Last weekend*, I joined around 90,000 of my closest friends at the Twin Cities Flugtag in St. Paul. If you aren’t familiar, Flugtag is an event that tests out the skyworthiness of home-built flying contraptions. For the most part, there’s more of an emphasis on art and comedy than on effective engineering. Teams design their flying machines (and costumed skits) around a theme, they perform for the audience, and then push their craft off an elevated runway and (usually) directly into a major body of water below.
It’s entertaining. I had a good time watching giant purple narwhals (narwhals!) and open caskets piloted by zombies crash into the Mississippi River. But what really made Flugtag post-worthy is the moment captured in the video above.

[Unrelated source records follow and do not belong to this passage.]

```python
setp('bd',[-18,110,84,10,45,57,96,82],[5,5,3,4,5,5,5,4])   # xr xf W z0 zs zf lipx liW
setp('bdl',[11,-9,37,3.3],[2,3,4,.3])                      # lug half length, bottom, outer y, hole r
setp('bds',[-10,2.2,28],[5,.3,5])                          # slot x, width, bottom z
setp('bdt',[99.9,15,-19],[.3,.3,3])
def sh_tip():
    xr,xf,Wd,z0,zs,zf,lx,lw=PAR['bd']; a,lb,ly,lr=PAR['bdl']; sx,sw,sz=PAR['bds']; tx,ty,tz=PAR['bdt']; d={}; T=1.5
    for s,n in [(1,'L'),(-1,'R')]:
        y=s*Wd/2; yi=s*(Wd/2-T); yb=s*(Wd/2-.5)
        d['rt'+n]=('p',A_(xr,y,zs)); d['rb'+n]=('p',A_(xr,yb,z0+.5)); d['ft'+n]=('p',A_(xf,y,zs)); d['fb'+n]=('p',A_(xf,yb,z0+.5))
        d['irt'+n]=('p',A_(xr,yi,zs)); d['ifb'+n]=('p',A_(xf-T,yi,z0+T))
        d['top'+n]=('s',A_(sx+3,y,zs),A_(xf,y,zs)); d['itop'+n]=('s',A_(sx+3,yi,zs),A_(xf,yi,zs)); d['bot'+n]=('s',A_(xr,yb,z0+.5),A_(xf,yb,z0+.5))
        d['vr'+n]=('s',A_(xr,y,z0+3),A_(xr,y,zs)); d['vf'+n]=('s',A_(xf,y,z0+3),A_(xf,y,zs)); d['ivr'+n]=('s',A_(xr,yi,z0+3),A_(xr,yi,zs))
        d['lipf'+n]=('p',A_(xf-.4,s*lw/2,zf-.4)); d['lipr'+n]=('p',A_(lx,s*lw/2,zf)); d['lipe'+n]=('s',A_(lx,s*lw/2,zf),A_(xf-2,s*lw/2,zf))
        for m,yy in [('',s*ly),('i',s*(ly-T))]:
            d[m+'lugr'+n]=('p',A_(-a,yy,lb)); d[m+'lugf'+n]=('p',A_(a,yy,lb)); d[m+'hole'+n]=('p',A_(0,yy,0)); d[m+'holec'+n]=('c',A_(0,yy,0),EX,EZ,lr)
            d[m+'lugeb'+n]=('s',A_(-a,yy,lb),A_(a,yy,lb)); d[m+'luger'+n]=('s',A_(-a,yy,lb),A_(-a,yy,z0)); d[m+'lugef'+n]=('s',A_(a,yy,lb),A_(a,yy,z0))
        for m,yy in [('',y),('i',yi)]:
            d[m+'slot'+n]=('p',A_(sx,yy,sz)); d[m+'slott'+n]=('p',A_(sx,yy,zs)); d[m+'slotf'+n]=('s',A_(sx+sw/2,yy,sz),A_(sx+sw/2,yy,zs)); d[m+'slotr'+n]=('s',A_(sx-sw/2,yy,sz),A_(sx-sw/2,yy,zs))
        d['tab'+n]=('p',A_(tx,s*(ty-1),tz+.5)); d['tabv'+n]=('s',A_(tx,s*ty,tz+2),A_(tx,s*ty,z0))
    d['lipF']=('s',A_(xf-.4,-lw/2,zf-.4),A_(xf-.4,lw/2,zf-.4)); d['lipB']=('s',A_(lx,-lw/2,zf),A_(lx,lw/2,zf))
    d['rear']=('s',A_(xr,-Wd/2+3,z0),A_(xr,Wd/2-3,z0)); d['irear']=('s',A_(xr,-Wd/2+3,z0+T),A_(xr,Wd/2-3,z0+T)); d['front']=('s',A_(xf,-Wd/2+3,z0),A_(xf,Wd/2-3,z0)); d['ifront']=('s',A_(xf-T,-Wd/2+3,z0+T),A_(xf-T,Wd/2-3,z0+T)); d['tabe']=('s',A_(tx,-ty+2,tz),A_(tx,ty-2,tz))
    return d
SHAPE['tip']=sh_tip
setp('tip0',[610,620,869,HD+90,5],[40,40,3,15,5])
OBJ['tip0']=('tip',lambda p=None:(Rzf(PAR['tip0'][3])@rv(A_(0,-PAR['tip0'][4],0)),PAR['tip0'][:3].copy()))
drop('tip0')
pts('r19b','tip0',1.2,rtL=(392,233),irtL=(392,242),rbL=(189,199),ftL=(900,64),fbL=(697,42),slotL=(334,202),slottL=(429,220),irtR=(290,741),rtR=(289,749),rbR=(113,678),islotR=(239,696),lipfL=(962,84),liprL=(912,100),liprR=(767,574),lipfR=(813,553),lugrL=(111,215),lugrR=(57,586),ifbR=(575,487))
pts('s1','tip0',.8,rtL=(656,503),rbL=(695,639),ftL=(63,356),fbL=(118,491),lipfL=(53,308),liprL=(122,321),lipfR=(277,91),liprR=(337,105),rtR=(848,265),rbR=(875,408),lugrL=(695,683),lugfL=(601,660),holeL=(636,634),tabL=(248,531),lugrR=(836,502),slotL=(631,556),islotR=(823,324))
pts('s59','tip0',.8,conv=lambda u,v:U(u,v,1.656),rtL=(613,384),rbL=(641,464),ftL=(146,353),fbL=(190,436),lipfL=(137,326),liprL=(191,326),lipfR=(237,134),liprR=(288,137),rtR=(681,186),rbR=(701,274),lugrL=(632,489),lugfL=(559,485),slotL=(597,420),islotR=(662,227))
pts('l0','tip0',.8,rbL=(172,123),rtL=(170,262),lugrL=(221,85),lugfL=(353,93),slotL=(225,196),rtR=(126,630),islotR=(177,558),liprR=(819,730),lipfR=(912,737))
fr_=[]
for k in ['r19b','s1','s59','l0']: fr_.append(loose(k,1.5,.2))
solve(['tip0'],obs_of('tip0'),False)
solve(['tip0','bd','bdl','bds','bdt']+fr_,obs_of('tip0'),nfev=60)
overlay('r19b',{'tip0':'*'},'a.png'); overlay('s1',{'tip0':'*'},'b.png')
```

My husband called this before the flying even started. Walking around the “hangar” area, looking at the crafts before the show, he spotted what looked like an anorexic WW2 bomber on stilts. It wasn’t the most elaborate craft. Or the most hilarious. But it was going to fly further than anything else, Baker predicted. Unlike some home-built aircraft, this thing actually had an airfoil.
Later, we found out that it also had controllable flaps. And a for-real-real pilot&mdashMajor Trouble, her band of Dirty Dixie drag queens took care of the entertainment portion—at the controls.
We’d already watched six or seven contraptions utterly fail to fly. We’d gotten used to a routine. The team pushes off. The team goes straight down. It is hard to describe the utter elation that swept the crowd when Major Trouble’s plane came back up**. And flew. Really, truly flew. For a second, we all forgot that jet planes existed. For a second, we were all back at Kitty Hawk, in 1903, witnessing a previously unimagined miracle.
Major Trouble and the Dirty Dixies flew 207 feet before ditching in the Mississippi. They broke—by 12 feet—a Flugtag flying record that had stood for 10 years. Everything happens in the Midwest. You are missing out.
*I meant to post this Monday. Somehow, I forgot. Whoops.
**Another thing it is hard to describe: The frustration that rippled through the crowd every time the RedBull announcers referred to the Mississippi River as “the ocean”. This happened repeatedly. Guys, we get it, you’re used to staging these things on the coast. But there’s a freaking opposite bank, right over there. And the people on that side are rolling their eyes at you, too.